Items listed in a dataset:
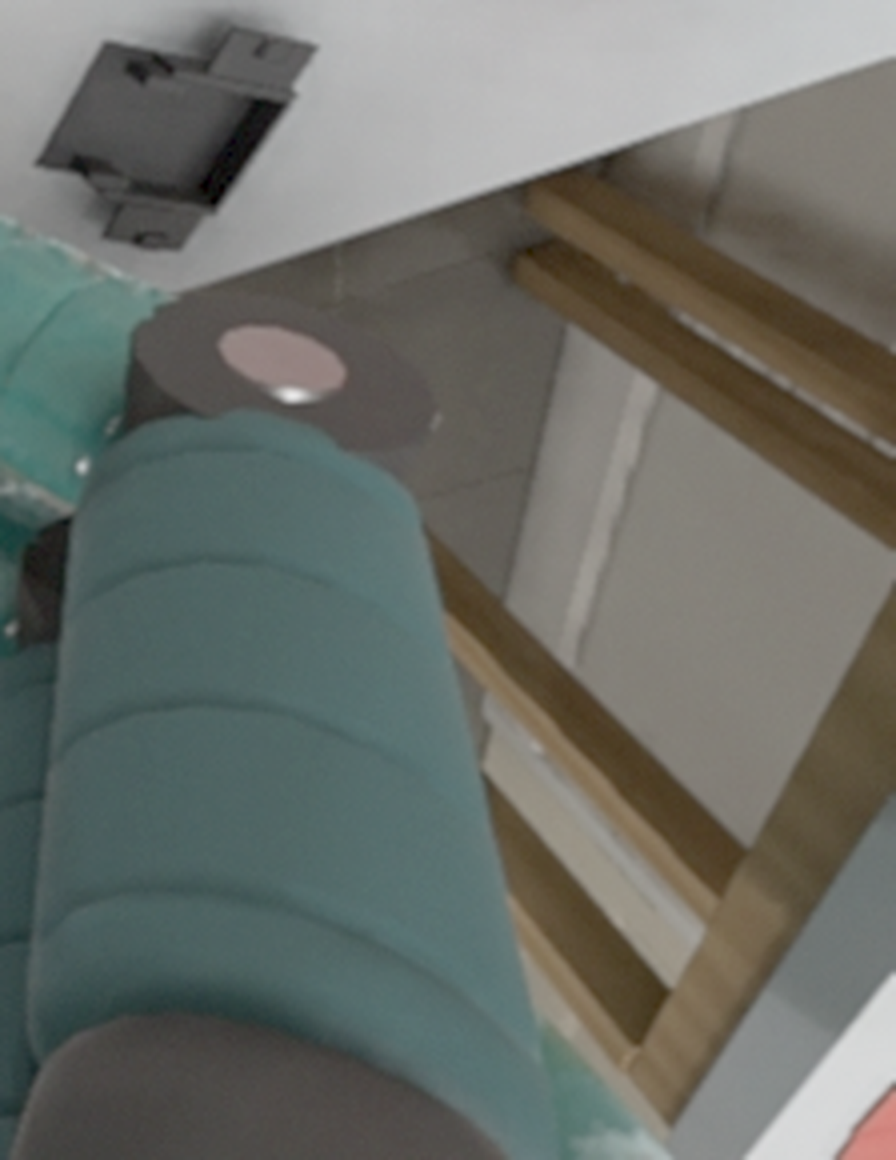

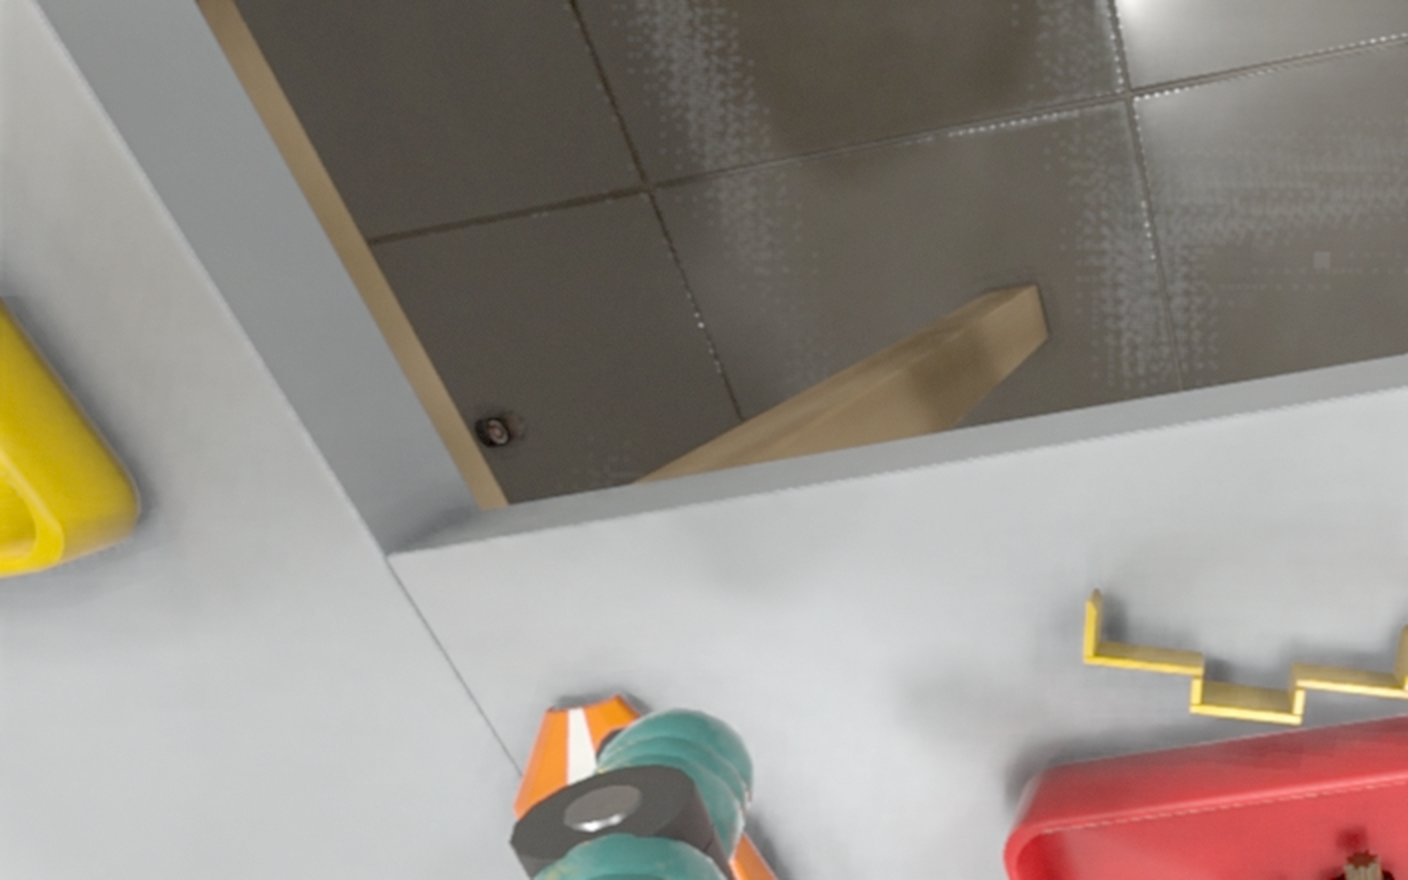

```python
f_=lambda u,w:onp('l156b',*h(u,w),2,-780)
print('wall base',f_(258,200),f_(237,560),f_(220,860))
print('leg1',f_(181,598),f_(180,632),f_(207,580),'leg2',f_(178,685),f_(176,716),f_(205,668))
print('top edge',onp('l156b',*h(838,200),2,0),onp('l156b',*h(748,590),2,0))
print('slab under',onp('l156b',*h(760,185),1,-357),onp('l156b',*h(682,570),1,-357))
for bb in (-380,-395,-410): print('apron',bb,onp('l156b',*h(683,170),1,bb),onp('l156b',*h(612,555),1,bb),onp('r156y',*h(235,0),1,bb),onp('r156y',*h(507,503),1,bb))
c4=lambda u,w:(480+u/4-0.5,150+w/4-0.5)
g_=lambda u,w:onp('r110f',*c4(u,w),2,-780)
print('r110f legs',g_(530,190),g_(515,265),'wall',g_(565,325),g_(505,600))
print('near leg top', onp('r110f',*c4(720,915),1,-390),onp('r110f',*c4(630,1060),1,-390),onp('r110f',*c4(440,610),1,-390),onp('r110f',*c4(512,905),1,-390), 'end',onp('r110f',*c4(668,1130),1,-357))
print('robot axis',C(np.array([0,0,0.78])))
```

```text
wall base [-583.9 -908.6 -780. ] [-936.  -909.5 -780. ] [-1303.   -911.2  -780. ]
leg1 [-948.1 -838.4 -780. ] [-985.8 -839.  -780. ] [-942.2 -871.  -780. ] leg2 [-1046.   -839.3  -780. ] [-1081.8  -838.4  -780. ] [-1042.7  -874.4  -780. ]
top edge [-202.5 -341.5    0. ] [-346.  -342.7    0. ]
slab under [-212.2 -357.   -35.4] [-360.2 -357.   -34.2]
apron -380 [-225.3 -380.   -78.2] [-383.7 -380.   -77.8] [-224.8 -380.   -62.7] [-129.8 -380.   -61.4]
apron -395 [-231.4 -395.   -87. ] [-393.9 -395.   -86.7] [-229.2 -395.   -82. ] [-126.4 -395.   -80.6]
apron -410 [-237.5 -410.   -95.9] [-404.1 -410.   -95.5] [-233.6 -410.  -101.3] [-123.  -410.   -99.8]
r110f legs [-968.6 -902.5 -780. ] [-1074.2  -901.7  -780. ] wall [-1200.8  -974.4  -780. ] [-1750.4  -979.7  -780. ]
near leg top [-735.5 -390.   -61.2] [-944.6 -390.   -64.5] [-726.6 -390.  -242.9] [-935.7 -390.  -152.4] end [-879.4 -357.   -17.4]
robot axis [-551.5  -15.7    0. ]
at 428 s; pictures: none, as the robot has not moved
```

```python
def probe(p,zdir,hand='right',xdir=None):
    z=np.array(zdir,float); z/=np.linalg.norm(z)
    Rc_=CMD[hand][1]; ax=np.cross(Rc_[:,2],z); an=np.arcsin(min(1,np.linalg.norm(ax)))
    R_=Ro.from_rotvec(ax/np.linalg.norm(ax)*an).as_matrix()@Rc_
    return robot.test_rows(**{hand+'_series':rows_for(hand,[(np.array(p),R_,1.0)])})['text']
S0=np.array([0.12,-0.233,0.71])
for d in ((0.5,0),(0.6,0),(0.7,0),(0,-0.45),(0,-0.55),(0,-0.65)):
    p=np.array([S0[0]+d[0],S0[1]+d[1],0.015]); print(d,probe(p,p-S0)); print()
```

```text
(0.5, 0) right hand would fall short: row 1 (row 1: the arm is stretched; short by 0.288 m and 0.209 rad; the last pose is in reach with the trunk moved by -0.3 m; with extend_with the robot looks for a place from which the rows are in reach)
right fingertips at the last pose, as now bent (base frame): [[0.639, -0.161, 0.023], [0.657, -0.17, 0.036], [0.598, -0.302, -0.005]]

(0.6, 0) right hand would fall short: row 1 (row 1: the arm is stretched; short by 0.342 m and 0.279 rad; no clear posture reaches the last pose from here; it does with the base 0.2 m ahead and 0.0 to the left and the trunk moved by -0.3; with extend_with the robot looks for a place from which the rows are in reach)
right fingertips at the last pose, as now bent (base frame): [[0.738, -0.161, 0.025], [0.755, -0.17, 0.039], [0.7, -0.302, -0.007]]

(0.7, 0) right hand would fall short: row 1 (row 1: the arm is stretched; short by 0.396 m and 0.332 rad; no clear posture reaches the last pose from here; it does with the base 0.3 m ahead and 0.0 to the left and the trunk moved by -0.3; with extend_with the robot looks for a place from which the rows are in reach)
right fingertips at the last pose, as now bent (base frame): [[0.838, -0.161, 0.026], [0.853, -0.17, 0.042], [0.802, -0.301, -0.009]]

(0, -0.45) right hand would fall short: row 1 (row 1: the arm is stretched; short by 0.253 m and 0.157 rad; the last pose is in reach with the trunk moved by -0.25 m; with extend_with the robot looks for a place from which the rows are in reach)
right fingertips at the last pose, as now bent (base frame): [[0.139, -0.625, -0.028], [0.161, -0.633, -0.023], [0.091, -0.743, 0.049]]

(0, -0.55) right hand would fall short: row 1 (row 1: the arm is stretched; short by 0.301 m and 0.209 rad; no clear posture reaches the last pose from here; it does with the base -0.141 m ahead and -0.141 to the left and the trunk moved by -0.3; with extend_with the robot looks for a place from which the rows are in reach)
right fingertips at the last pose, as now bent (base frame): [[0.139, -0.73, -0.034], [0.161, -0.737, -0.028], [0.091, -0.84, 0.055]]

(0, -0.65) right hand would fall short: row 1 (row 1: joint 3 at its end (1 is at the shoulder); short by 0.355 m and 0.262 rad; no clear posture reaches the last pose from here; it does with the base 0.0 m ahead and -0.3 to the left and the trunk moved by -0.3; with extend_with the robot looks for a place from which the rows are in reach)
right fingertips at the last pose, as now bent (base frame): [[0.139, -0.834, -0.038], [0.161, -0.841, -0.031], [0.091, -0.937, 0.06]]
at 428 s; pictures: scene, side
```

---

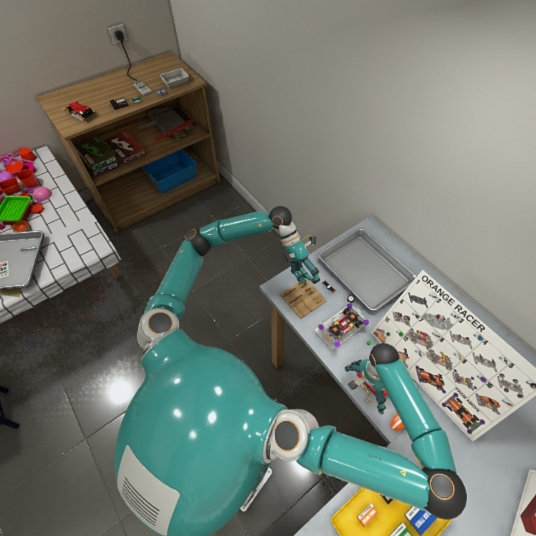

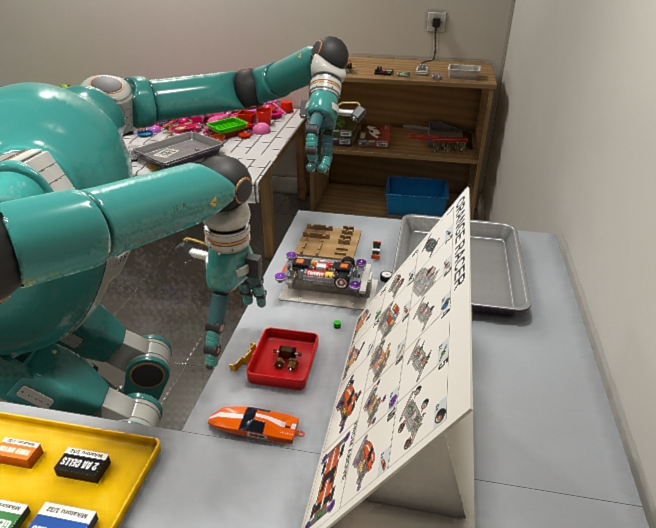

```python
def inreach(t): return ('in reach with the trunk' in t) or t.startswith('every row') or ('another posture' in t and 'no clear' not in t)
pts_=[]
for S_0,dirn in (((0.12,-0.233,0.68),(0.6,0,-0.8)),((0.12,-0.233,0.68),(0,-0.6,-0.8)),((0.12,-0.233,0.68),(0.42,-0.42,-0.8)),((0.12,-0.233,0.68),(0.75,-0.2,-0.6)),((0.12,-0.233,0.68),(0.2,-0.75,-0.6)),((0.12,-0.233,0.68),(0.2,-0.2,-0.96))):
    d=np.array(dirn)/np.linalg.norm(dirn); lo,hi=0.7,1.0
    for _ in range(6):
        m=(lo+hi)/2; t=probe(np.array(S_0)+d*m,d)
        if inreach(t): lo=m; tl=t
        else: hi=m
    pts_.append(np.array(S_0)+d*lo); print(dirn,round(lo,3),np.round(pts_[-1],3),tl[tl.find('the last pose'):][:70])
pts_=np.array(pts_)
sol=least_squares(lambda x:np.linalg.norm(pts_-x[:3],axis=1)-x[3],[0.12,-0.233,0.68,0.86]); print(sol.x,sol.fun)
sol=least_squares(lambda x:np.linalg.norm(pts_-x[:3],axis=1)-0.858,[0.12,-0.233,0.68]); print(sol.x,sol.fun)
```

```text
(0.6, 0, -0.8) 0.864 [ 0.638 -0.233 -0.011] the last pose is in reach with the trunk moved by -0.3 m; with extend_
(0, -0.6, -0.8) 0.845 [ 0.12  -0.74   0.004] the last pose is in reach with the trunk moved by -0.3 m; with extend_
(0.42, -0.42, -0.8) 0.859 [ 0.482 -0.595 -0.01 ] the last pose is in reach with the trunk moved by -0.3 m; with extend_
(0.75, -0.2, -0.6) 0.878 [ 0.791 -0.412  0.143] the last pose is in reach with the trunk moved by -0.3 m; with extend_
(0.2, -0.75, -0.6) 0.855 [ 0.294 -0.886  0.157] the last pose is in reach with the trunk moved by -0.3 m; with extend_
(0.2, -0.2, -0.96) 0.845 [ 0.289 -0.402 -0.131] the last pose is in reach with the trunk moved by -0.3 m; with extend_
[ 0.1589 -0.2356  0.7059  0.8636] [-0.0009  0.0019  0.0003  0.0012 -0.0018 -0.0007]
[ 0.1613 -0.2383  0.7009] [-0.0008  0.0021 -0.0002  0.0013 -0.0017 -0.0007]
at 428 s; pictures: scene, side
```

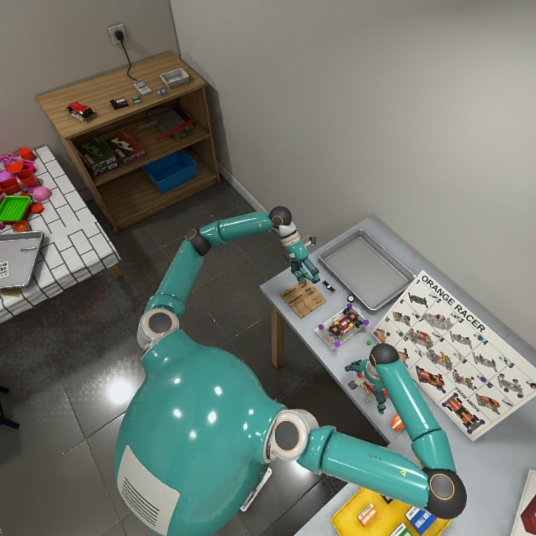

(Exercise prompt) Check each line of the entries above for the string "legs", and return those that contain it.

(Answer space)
print('r110f legs',g_(530,190),g_(515,265),'wall',g_(565,325),g_(505,600))
r110f legs [-968.6 -902.5 -780. ] [-1074.2  -901.7  -780. ] wall [-1200.8  -974.4  -780. ] [-1750.4  -979.7  -780. ]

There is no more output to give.